Literature DB >> 11407524

Electron microscopic detection of copper in the liver of two patients with morbus Wilson by EELS and EDX.

L Jonas1, G Fulda, T Salameh, W Schmidt, G Kröning, U T Hopt, H Nizze.   

Abstract

A 20-year-old male patient with morbus Wilson was liver transplanted because of terminal failure of liver function. The explanted liver showed a strong macronodular cirrhosis as typically seen in Wilson disease. There were visible granular accumulations in the hepatocytes after the rubeanic acid or rhodanine method for histochemical detection of copper. The electron microscopic studies on ultrathin sections revealed numerous electron-dense lysosomes and residual bodies. The elemental analysis in transmission electron microscope (TEM) with electron energy loss spectroscopy (EELS) and in scanning electron microscope (SEM) with energy dispersive x-ray analysis (EDX) showed copper-specific signals of electron-dense accumulations inside these dark lysosomes and residual bodies.
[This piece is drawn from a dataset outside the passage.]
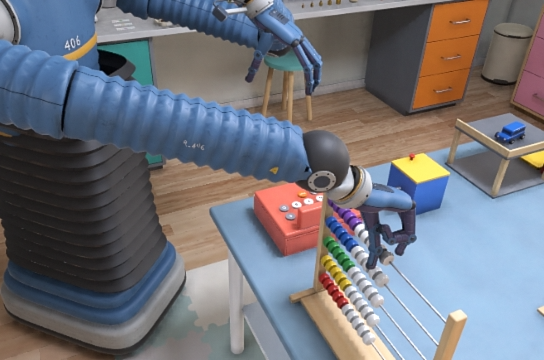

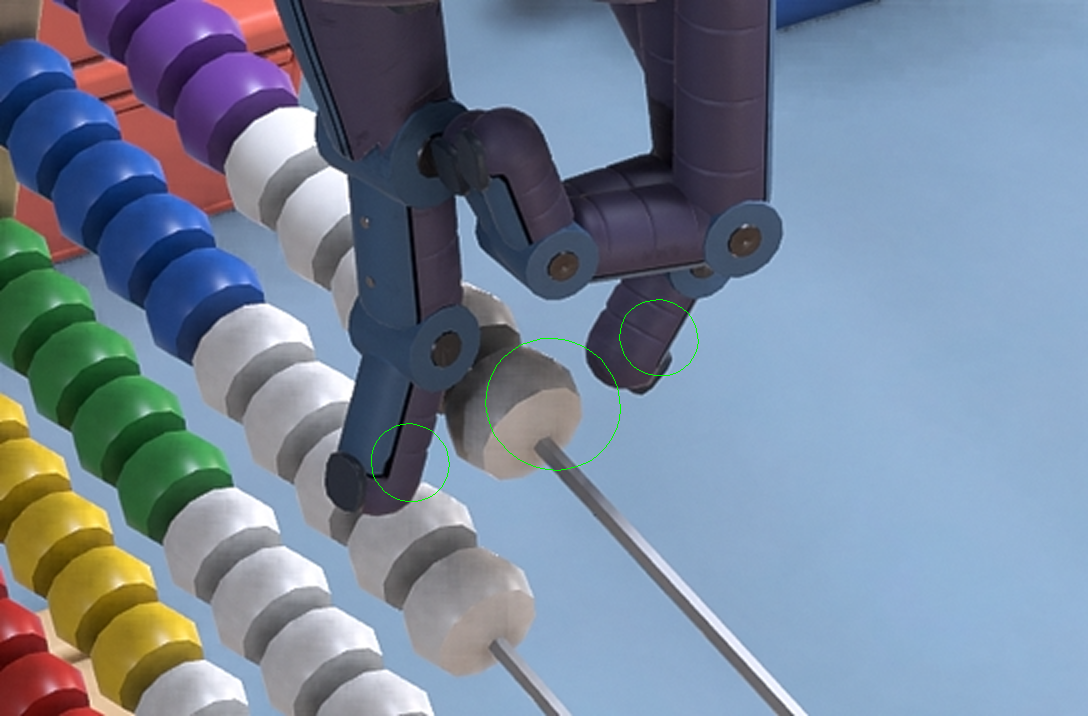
In a second case, Wilson disease was diagnosed after autopsy of a 31-year-old patient by liver electron microscopy and EELS; strong electron-dense lysosomes and residual bodies with positive copper signals were found inside hepatocytes. For negative control, hepatocytes with iron accumulation after idiopathic hemochromatosis and liver cirrhosis were also analyzed by EELS in TEM, which showed strong iron, but only a few or no copper signals. Atomic absorption spectroscopy (AAS) in 16 liver samples of healthy and cirrhotic liver revealed only in both cases of Wilson disease a strong increased copper concentration higher than 100 microg Cu/g. The electron microscopic detection of copper-containing hepatocytic lysosomes is helpful for the diagnosis of early stages of Wilson disease in addition to the quantification of hepatic copper by AAS.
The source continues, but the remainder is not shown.